Он быстро схватился за голову. Потом тяжело задышал по своему обыкновению. Петра уже знает про донос из Питера. Ей сообщили. Он не сомневается, что сообщил Янкелевич. Переслал ей письмо Портновой с коротким комментарием. Что-нибудь вроде того, что «он считает своим долгом, что поскольку его лично это никак не касается, а вот семью Трубецких очень даже касается…». Ну, и так далее.
— Она вам сказала, что знает?
— Сказать не сказала, но я переехал.
— Куда переехал?
— Из спальни к себе. Ну, туда, где компьютер.
— Зачем? Она вас попросила?
— Она не просила, но это не жизнь. Когда один из супругов боится другого супруга задеть даже пальцем… А ночью особенно. Это что, жизнь? — У него увлажнились глаза. — Ужасно! Я на Рождество должен быть в Питере. Меня крайне ждут. А как я уеду? А как объяснить, если я не уеду? Татьяна с ума и так сходит!

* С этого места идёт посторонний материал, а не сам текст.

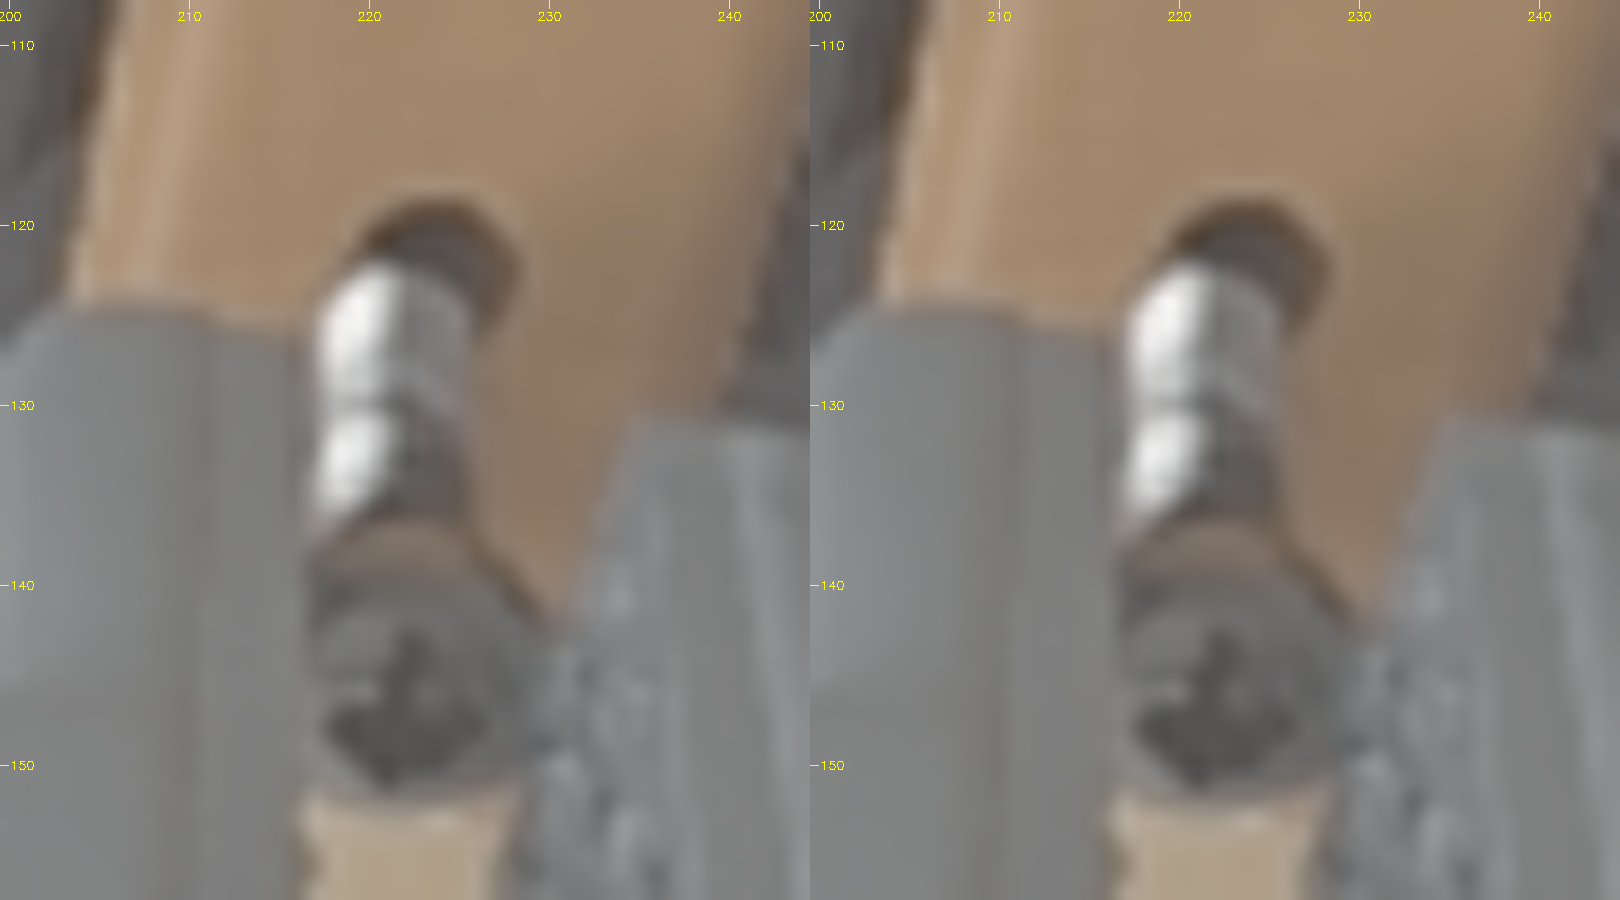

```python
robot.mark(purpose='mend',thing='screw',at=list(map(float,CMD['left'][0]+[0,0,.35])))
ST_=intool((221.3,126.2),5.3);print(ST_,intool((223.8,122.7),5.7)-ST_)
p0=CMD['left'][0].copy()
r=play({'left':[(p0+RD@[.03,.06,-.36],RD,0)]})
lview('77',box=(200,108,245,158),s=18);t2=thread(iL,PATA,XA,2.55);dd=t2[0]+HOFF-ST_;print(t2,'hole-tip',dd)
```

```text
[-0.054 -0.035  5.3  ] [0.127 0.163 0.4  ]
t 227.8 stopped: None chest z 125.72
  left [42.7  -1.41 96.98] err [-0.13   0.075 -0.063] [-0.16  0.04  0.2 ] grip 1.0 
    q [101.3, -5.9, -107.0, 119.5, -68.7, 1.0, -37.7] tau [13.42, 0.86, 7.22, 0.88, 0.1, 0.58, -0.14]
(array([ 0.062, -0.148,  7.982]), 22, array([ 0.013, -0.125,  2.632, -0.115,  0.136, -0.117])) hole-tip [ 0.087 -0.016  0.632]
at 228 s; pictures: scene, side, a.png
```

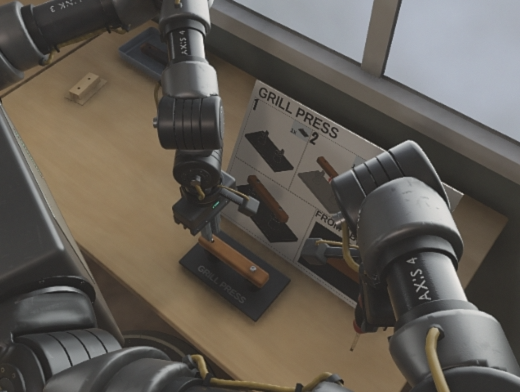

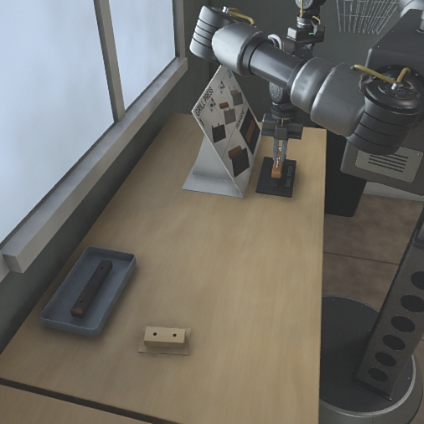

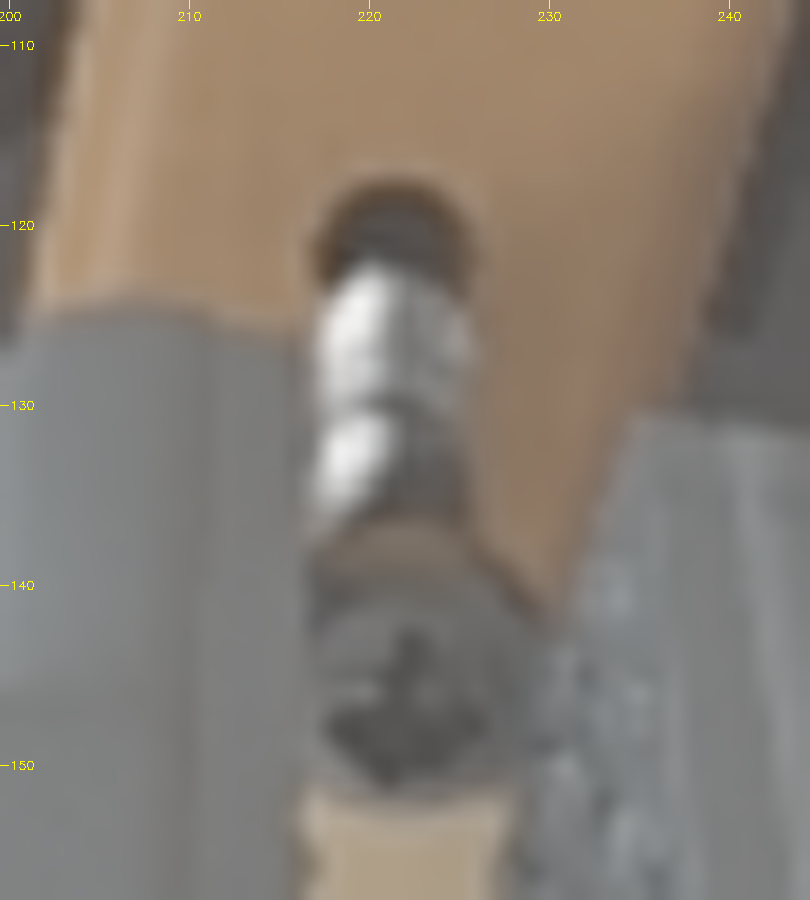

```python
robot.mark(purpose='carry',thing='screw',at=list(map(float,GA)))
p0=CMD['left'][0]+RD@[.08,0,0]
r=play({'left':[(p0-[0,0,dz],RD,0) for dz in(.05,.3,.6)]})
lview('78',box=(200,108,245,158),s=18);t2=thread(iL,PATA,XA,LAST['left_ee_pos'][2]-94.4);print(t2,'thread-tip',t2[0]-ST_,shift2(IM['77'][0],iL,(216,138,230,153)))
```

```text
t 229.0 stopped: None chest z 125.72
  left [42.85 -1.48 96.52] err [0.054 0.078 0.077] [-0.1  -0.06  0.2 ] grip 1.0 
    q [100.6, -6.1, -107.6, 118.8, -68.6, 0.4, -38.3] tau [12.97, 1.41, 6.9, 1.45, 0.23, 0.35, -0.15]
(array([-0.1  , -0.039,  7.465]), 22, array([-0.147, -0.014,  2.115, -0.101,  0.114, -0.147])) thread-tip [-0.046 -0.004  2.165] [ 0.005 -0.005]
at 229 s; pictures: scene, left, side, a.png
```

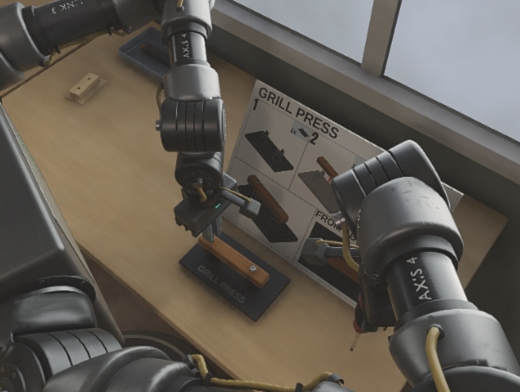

Внезапно Даша поймала на его лице странное выражение. Из огорченного и удивленного большое лицо Трубецкого вдруг стало торжественным, хитрым, веселым. Она поняла, почему. Поскольку его вот так любят. Почти как в гареме. Жизнь Званская, вот что. Сижу, неуклюжий, штаны залоснились, а две чудные женщины бьются, как рыбки. Да, бьются. Не спят, плачут, стонут. Любовь не капуста. А что Янкелевич? Подумаешь, франт, в черной бабочке ходит! И что тут? Кому его бабочка в радость? Жена сколько лет истерией болеет! Такие болезни не бабочкой лечат.
— Что вы собираетесь делать? — спросила Даша
— Как — что? Надо драться. Решительно драться. Я буду как этот купец… как его? А, Калашников, вот кто!
— Калашников?! — удивилась Даша.
— А кто же еще? Врукопашную, вот как. Раз он объявил мне войну, что осталось? Вы верите в то, что наш lieber профессор желает оттяпать себе эту кафедру? Да он же лентяй, он не любит работать! Зачем ему кафедра? Деньги? Не деньги! Какие там деньги! Не в кафедре дело, в его самолюбии! И в женщинах тоже! Да, в женщинах, в бабах!